Con preguntas como: ¿De qué está hecho el mundo? ¿Cuál es el elemento constitutivo que subyace a todos los cambios? ¿Cuál es la naturaleza de la sustancia fundamental de la cual está constituido el universo?, se dio origen, en el siglo VII a.C., a la filosofía y a las ciencias naturales. A la pregunta sobre el origen y la constitución de todas las cosas, Tales pensaba que el agua era el origen, quizás influido por la cercanía del mar y por la idea de que la vida pudo haber surgido de él. Además, era posible comprobar la necesidad del agua como sustento de los seres vivos ya que una gran desecación podía ocasionar la muerte. Tomando en consideración la observación de que el agua aparece naturalmente en sus tres estados físicos: sólido (hielo), líquido y gas (vapor), y que el agua de mar al evaporarse proporciona un sólido (mezcla constituida principalmente por cloruro de sodio), parecía evidente que, pudiendo cambiar de forma, el agua podría producir las cosas del mundo sensible (el que apreciamos mediante nuestros sentidos). Ya los sumerios, dos milenios antes de Tales sostenían que todo provenía del agua. La religión sumeria estaba fuertemente influenciada por los componentes agrícola y pastoril de su sociedad, en la que los elementos de la naturaleza prevalecían en el sistema de creencias. Se debe recordar que los sumerios geográficamente estaban asentados en los terrenos ubicados en las riberas de los ríos Tigris y Éufrates (Mesopotamia). El agua tenía un lugar fundamental como principio primordial de la agricultura, conjuntamente con la actividad sexual, las cuales eran la causa de la generación tanto de los seres humanos como del ganado. A estos principios se les unían los conceptos de tierra, aire y fuego, constituyendo parte de su cosmogonía (Lara-Peinado, 2000). En la mitología egipcia también se destacó la importancia del agua por la presencia del Nilo, que al desbordarse anualmente proporcionaba una gran fertilidad a las tierras aledañas, pudiéndose asociar la idea de que la vida podría provenir de la humedad (Cañas-Quirós, 2011).

El agua como origen de todas las cosas no se debe entender en forma literal, ya que los filósofos siempre se han solazado con el carácter efímero y la temporalidad de las cosas; esa condición de flujo y cambio es simbolizada muy bien por el agua (Moore, 1918).
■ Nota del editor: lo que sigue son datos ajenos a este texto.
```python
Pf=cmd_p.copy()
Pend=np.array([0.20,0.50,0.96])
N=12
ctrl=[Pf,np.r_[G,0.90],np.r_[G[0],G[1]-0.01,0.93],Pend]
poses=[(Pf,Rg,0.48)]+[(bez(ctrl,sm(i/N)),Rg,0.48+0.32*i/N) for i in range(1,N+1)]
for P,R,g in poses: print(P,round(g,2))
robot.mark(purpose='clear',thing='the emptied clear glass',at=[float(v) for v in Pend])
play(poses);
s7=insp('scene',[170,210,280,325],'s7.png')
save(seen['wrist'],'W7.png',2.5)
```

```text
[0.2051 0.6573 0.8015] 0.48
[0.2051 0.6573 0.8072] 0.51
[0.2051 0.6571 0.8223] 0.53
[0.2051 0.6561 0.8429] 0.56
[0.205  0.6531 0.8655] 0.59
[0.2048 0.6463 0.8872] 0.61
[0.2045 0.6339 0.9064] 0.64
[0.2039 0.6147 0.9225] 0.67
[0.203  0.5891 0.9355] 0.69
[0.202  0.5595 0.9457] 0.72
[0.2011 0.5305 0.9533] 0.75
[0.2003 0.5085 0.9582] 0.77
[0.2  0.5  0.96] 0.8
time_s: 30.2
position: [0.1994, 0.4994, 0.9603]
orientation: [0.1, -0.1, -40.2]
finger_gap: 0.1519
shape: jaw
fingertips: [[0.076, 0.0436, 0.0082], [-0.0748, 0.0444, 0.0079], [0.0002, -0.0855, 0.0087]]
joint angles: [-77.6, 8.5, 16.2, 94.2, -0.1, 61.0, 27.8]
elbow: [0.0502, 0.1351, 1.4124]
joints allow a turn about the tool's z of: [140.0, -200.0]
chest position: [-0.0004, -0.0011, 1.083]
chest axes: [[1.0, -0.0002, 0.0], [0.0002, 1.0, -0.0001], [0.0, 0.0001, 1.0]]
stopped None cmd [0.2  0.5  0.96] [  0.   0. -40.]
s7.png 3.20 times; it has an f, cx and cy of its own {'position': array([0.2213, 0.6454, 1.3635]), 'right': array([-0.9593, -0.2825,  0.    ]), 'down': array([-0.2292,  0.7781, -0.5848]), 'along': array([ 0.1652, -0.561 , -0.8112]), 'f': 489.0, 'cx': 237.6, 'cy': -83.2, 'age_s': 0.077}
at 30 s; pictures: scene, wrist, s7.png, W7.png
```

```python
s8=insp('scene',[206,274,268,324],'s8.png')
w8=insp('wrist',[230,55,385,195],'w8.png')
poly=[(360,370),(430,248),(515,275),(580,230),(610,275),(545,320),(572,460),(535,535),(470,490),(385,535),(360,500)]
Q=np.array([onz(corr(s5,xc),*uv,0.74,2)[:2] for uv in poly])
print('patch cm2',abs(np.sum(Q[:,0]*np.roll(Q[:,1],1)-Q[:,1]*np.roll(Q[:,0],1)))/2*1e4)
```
Lo importante aquí es la pregunta que se formuló y que Tales hizo alusión, como sustancia básica o fundamental, a un cuerpo material que está al margen de los entes mitológicos o de las creencias religiosas. De ese modo, Tales proporcionó una causa material. Es primordial el enfoque racional y naturalista, que al indagar acerca de la physis –realidad primera y fundamental– sirvió de punto de partida, originando las ciencias naturales que en nuestros días son responsables, en gran medida, de los avances de la civilización. Sin embargo, la propuesta de Tales trata de un principio trascendente, que no se agota en el ámbito de lo material y aparente, ya que detrás de esa sustancia física o corpórea debe existir algo que da razón de esa misma realidad (Esquivel-Estrada, 2000-2001). El agua que consumimos y que forma parte fundamental de la constitución de nuestro organismo no es más que una manifestación física de la physis originaria. La tesis de Tales sobre la existencia de una sustancia básica o fundamental, a partir de la cual se formaron todos los cuerpos, estimuló el pensamiento y encontró una gran aceptación entre sus discípulos y sucesores.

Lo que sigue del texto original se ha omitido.